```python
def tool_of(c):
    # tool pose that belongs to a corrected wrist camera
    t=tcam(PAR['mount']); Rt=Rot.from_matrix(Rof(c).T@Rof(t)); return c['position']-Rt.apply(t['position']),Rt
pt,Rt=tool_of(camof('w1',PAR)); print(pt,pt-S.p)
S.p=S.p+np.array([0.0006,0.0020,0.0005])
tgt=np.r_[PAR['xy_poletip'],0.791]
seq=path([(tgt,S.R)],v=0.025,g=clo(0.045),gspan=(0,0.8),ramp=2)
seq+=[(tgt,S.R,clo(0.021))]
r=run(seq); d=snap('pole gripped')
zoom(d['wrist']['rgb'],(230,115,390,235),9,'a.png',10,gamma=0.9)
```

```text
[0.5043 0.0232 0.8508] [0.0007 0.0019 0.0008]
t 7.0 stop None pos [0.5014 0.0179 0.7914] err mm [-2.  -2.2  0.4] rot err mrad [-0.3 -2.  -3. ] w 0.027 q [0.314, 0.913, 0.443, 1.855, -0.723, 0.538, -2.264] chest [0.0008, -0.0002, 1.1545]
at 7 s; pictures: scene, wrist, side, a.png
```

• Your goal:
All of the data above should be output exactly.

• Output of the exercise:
```python
def tool_of(c):
    # tool pose that belongs to a corrected wrist camera
    t=tcam(PAR['mount']); Rt=Rot.from_matrix(Rof(c).T@Rof(t)); return c['position']-Rt.apply(t['position']),Rt
pt,Rt=tool_of(camof('w1',PAR)); print(pt,pt-S.p)
S.p=S.p+np.array([0.0006,0.0020,0.0005])
tgt=np.r_[PAR['xy_poletip'],0.791]
seq=path([(tgt,S.R)],v=0.025,g=clo(0.045),gspan=(0,0.8),ramp=2)
seq+=[(tgt,S.R,clo(0.021))]
r=run(seq); d=snap('pole gripped')
zoom(d['wrist']['rgb'],(230,115,390,235),9,'a.png',10,gamma=0.9)
```

```text
[0.5043 0.0232 0.8508] [0.0007 0.0019 0.0008]
t 7.0 stop None pos [0.5014 0.0179 0.7914] err mm [-2.  -2.2  0.4] rot err mrad [-0.3 -2.  -3. ] w 0.027 q [0.314, 0.913, 0.443, 1.855, -0.723, 0.538, -2.264] chest [0.0008, -0.0002, 1.1545]
at 7 s; pictures: scene, wrist, side, a.png
```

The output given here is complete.